Steve Forbes: Ease Mark-to-Market Rules
Famed business magazine publisher Steve Forbes says there's a relatively simple way to help solve the financial mess on Wall Street — ease mark-to-market accounting rules. "Short-term assets should not be given arbitrary values unless there are actual losses. The mark-to-market mania of regulators and accountants is utterly destructive. It is like fighting a fire with gasoline," Forbes wrote in the Oct. 6 issue of Forbes magazine.

Forbes recommends that investors think of the mark-to-market mess by using the following metaphor: A person buys a house for $250,000 and then takes out a $250,000 fixed-rate mortgage for 30 years. The person's income is adequate to make the monthly payments. "But under mark-to-market rules, the bank could call up and say that if your house is not sold immediately, it would fetch maybe $200,000 in such a distressed sale. The bank would then tell you that you owe $250,000 on a house worth only $200,000 and to please fork over the $50,000 immediately or else lose the house," said Forbes.

"Absurd? Obviously. But that's what, in effect, is happening today. Thus, institutions with long-term assets are having to drastically reprise them downward. And so the crisis feeds on itself."

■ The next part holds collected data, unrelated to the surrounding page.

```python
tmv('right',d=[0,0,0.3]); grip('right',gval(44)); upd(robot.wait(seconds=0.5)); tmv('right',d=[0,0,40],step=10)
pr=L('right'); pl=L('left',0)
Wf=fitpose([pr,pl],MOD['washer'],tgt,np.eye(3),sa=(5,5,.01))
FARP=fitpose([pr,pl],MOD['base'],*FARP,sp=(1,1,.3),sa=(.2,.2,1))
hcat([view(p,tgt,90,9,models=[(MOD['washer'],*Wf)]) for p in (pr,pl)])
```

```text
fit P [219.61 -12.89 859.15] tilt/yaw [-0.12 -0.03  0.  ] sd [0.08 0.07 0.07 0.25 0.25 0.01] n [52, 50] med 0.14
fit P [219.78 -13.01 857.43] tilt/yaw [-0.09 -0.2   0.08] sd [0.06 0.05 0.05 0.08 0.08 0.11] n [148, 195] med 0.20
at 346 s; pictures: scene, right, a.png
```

Making the case for mark-to-market rules
There's a segment of the political and banking world that wants to toss out mark-to-market accounting rules, on the logic that they create those nasty, inconvenient writedowns. There's a growing constituency telling regulators and politicians to leave mark-to-market accounting rules just as they are, thank you very much.

There is no debate over the real financial pain that can result when the value of a illiquid, complex security has to be pegged in a market plagued by unprecedented chaos. But the alternative to pain is denial, or worse.
Trust me accounting – allowing banks and other financial players flexibility in setting the values of securities they hold - isn't likely to solve the credit crunch. It's just going to make it worse. It creates an enviorment rife with uncertainty, and open to fraud.